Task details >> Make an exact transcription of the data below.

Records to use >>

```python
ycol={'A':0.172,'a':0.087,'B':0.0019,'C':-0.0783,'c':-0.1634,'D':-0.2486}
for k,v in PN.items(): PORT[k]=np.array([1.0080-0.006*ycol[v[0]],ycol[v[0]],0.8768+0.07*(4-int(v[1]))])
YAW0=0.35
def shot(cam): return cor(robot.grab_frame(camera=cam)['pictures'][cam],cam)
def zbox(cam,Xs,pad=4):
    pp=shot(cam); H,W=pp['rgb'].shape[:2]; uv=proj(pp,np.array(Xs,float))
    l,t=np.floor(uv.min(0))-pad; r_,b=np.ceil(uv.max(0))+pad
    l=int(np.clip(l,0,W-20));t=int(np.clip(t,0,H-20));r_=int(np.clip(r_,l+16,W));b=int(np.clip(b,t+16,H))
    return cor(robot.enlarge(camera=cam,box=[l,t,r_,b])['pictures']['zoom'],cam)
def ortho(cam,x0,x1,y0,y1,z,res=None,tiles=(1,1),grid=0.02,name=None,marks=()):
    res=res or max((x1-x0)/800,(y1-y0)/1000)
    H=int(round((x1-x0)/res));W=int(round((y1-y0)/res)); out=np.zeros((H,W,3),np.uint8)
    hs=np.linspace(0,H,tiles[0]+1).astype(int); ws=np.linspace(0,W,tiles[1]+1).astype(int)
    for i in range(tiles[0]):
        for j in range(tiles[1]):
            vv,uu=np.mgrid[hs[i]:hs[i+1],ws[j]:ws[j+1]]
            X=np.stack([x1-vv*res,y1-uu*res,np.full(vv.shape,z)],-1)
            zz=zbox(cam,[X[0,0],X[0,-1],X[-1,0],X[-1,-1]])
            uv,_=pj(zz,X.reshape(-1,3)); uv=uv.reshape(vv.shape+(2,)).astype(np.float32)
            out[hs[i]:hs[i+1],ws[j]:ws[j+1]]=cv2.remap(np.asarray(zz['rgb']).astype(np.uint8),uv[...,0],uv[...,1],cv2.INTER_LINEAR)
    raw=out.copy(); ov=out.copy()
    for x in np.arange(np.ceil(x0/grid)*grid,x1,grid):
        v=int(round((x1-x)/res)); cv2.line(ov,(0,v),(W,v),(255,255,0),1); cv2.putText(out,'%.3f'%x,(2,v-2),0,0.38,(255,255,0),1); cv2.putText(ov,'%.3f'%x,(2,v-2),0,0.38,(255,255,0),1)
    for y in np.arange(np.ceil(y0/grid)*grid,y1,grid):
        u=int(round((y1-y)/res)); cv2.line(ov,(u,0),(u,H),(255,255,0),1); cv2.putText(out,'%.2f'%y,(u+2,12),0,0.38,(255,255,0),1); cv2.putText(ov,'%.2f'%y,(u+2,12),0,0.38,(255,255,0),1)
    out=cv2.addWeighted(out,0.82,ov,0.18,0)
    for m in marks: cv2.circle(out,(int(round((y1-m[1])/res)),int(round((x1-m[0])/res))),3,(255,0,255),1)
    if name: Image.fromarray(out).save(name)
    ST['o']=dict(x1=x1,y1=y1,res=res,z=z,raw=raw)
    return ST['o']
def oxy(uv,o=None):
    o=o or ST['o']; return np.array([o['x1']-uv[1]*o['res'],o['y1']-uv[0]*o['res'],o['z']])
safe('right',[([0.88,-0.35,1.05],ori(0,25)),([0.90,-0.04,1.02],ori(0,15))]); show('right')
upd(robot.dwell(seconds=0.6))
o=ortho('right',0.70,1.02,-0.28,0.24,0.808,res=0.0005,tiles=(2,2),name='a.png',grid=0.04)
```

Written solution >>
```python
ycol={'A':0.172,'a':0.087,'B':0.0019,'C':-0.0783,'c':-0.1634,'D':-0.2486}
for k,v in PN.items(): PORT[k]=np.array([1.0080-0.006*ycol[v[0]],ycol[v[0]],0.8768+0.07*(4-int(v[1]))])
YAW0=0.35
def shot(cam): return cor(robot.grab_frame(camera=cam)['pictures'][cam],cam)
def zbox(cam,Xs,pad=4):
    pp=shot(cam); H,W=pp['rgb'].shape[:2]; uv=proj(pp,np.array(Xs,float))
    l,t=np.floor(uv.min(0))-pad; r_,b=np.ceil(uv.max(0))+pad
    l=int(np.clip(l,0,W-20));t=int(np.clip(t,0,H-20));r_=int(np.clip(r_,l+16,W));b=int(np.clip(b,t+16,H))
    return cor(robot.enlarge(camera=cam,box=[l,t,r_,b])['pictures']['zoom'],cam)
def ortho(cam,x0,x1,y0,y1,z,res=None,tiles=(1,1),grid=0.02,name=None,marks=()):
    res=res or max((x1-x0)/800,(y1-y0)/1000)
    H=int(round((x1-x0)/res));W=int(round((y1-y0)/res)); out=np.zeros((H,W,3),np.uint8)
    hs=np.linspace(0,H,tiles[0]+1).astype(int); ws=np.linspace(0,W,tiles[1]+1).astype(int)
    for i in range(tiles[0]):
        for j in range(tiles[1]):
            vv,uu=np.mgrid[hs[i]:hs[i+1],ws[j]:ws[j+1]]
            X=np.stack([x1-vv*res,y1-uu*res,np.full(vv.shape,z)],-1)
            zz=zbox(cam,[X[0,0],X[0,-1],X[-1,0],X[-1,-1]])
            uv,_=pj(zz,X.reshape(-1,3)); uv=uv.reshape(vv.shape+(2,)).astype(np.float32)
            out[hs[i]:hs[i+1],ws[j]:ws[j+1]]=cv2.remap(np.asarray(zz['rgb']).astype(np.uint8),uv[...,0],uv[...,1],cv2.INTER_LINEAR)
    raw=out.copy(); ov=out.copy()
    for x in np.arange(np.ceil(x0/grid)*grid,x1,grid):
        v=int(round((x1-x)/res)); cv2.line(ov,(0,v),(W,v),(255,255,0),1); cv2.putText(out,'%.3f'%x,(2,v-2),0,0.38,(255,255,0),1); cv2.putText(ov,'%.3f'%x,(2,v-2),0,0.38,(255,255,0),1)
    for y in np.arange(np.ceil(y0/grid)*grid,y1,grid):
        u=int(round((y1-y)/res)); cv2.line(ov,(u,0),(u,H),(255,255,0),1); cv2.putText(out,'%.2f'%y,(u+2,12),0,0.38,(255,255,0),1); cv2.putText(ov,'%.2f'%y,(u+2,12),0,0.38,(255,255,0),1)
    out=cv2.addWeighted(out,0.82,ov,0.18,0)
    for m in marks: cv2.circle(out,(int(round((y1-m[1])/res)),int(round((x1-m[0])/res))),3,(255,0,255),1)
    if name: Image.fromarray(out).save(name)
    ST['o']=dict(x1=x1,y1=y1,res=res,z=z,raw=raw)
    return ST['o']
def oxy(uv,o=None):
    o=o or ST['o']; return np.array([o['x1']-uv[1]*o['res'],o['y1']-uv[0]*o['res'],o['z']])
safe('right',[([0.88,-0.35,1.05],ori(0,25)),([0.90,-0.04,1.02],ori(0,15))]); show('right')
upd(robot.dwell(seconds=0.6))
o=ortho('right',0.70,1.02,-0.28,0.24,0.808,res=0.0005,tiles=(2,2),name='a.png',grid=0.04)
```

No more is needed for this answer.